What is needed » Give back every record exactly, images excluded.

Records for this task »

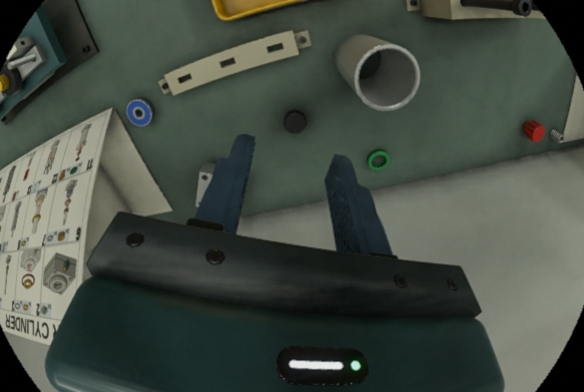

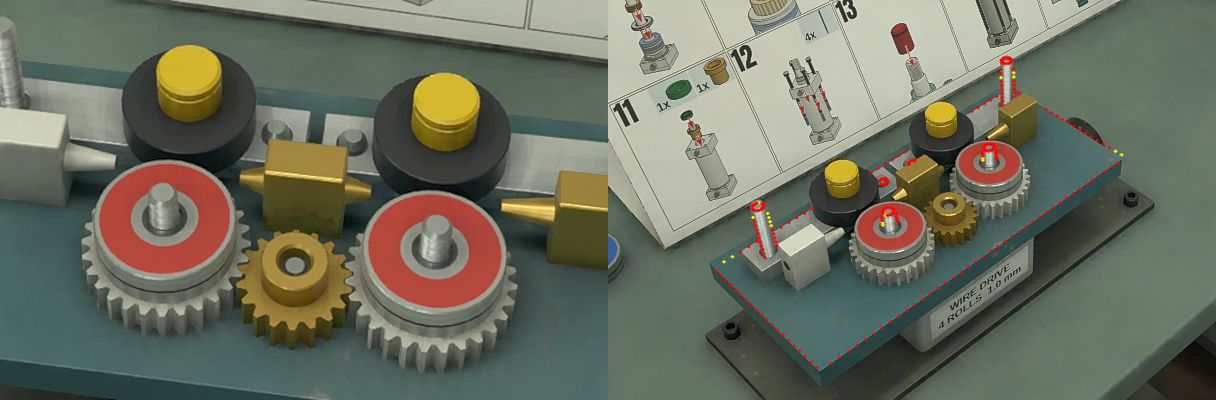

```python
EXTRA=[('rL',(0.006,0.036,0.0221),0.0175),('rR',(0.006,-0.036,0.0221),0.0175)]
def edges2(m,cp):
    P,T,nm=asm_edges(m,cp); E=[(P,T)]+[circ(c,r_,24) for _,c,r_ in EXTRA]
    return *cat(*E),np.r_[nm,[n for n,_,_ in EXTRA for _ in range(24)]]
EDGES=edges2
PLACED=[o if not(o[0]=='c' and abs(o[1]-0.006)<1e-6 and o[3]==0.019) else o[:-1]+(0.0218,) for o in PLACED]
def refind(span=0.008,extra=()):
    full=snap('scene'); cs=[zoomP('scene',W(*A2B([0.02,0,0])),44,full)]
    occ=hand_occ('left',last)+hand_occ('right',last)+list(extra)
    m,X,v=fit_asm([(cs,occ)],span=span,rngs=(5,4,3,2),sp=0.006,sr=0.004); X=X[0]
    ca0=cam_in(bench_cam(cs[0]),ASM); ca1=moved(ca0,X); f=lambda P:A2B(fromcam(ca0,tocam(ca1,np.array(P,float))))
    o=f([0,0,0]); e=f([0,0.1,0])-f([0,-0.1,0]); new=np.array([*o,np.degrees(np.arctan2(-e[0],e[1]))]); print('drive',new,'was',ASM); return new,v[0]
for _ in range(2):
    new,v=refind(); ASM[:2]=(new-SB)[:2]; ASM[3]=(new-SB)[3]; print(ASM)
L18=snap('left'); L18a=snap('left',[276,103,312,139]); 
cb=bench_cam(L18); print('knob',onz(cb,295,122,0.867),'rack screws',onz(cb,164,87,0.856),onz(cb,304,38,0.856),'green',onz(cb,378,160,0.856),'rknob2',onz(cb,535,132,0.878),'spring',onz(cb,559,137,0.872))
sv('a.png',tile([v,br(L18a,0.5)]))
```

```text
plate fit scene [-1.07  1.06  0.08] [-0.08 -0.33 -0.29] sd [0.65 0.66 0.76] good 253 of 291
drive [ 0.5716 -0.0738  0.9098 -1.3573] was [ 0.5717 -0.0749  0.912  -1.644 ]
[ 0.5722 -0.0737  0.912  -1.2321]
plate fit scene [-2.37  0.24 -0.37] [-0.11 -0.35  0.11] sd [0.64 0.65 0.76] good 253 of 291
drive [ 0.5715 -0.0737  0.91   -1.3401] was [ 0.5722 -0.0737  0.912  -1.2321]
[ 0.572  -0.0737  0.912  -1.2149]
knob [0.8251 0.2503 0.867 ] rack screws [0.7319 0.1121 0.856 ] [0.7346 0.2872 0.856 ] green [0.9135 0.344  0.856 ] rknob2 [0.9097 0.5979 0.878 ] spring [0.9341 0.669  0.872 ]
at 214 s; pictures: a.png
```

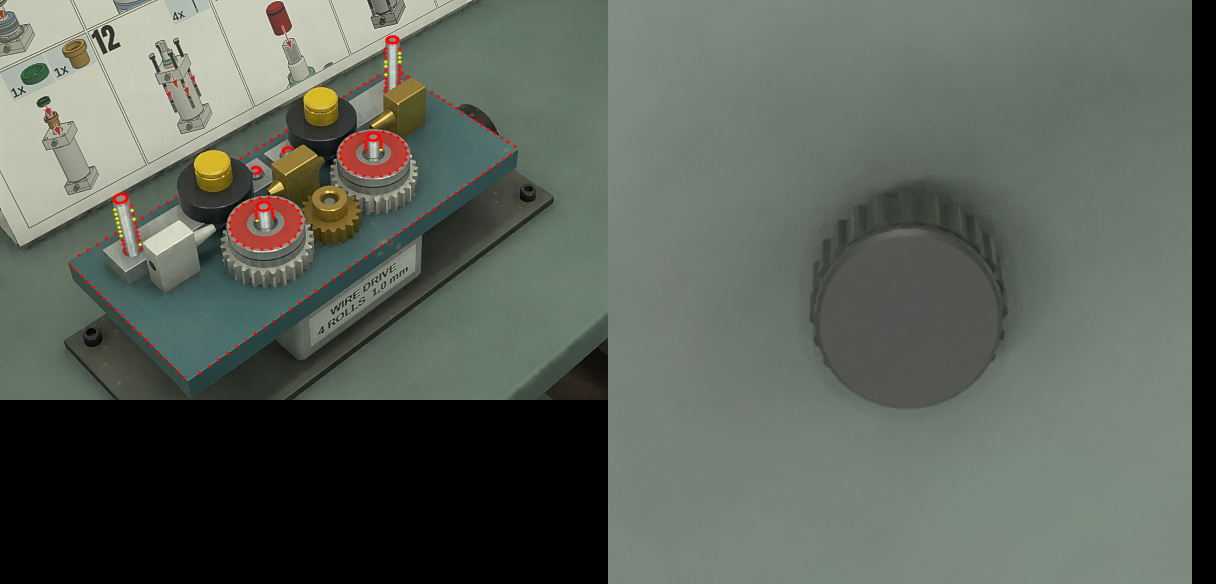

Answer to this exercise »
```python
EXTRA=[('rL',(0.006,0.036,0.0221),0.0175),('rR',(0.006,-0.036,0.0221),0.0175)]
def edges2(m,cp):
    P,T,nm=asm_edges(m,cp); E=[(P,T)]+[circ(c,r_,24) for _,c,r_ in EXTRA]
    return *cat(*E),np.r_[nm,[n for n,_,_ in EXTRA for _ in range(24)]]
EDGES=edges2
PLACED=[o if not(o[0]=='c' and abs(o[1]-0.006)<1e-6 and o[3]==0.019) else o[:-1]+(0.0218,) for o in PLACED]
def refind(span=0.008,extra=()):
    full=snap('scene'); cs=[zoomP('scene',W(*A2B([0.02,0,0])),44,full)]
    occ=hand_occ('left',last)+hand_occ('right',last)+list(extra)
    m,X,v=fit_asm([(cs,occ)],span=span,rngs=(5,4,3,2),sp=0.006,sr=0.004); X=X[0]
    ca0=cam_in(bench_cam(cs[0]),ASM); ca1=moved(ca0,X); f=lambda P:A2B(fromcam(ca0,tocam(ca1,np.array(P,float))))
    o=f([0,0,0]); e=f([0,0.1,0])-f([0,-0.1,0]); new=np.array([*o,np.degrees(np.arctan2(-e[0],e[1]))]); print('drive',new,'was',ASM); return new,v[0]
for _ in range(2):
    new,v=refind(); ASM[:2]=(new-SB)[:2]; ASM[3]=(new-SB)[3]; print(ASM)
L18=snap('left'); L18a=snap('left',[276,103,312,139]); 
cb=bench_cam(L18); print('knob',onz(cb,295,122,0.867),'rack screws',onz(cb,164,87,0.856),onz(cb,304,38,0.856),'green',onz(cb,378,160,0.856),'rknob2',onz(cb,535,132,0.878),'spring',onz(cb,559,137,0.872))
sv('a.png',tile([v,br(L18a,0.5)]))
```

```text
plate fit scene [-1.07  1.06  0.08] [-0.08 -0.33 -0.29] sd [0.65 0.66 0.76] good 253 of 291
drive [ 0.5716 -0.0738  0.9098 -1.3573] was [ 0.5717 -0.0749  0.912  -1.644 ]
[ 0.5722 -0.0737  0.912  -1.2321]
plate fit scene [-2.37  0.24 -0.37] [-0.11 -0.35  0.11] sd [0.64 0.65 0.76] good 253 of 291
drive [ 0.5715 -0.0737  0.91   -1.3401] was [ 0.5722 -0.0737  0.912  -1.2321]
[ 0.572  -0.0737  0.912  -1.2149]
knob [0.8251 0.2503 0.867 ] rack screws [0.7319 0.1121 0.856 ] [0.7346 0.2872 0.856 ] green [0.9135 0.344  0.856 ] rknob2 [0.9097 0.5979 0.878 ] spring [0.9341 0.669  0.872 ]
at 214 s; pictures: a.png
```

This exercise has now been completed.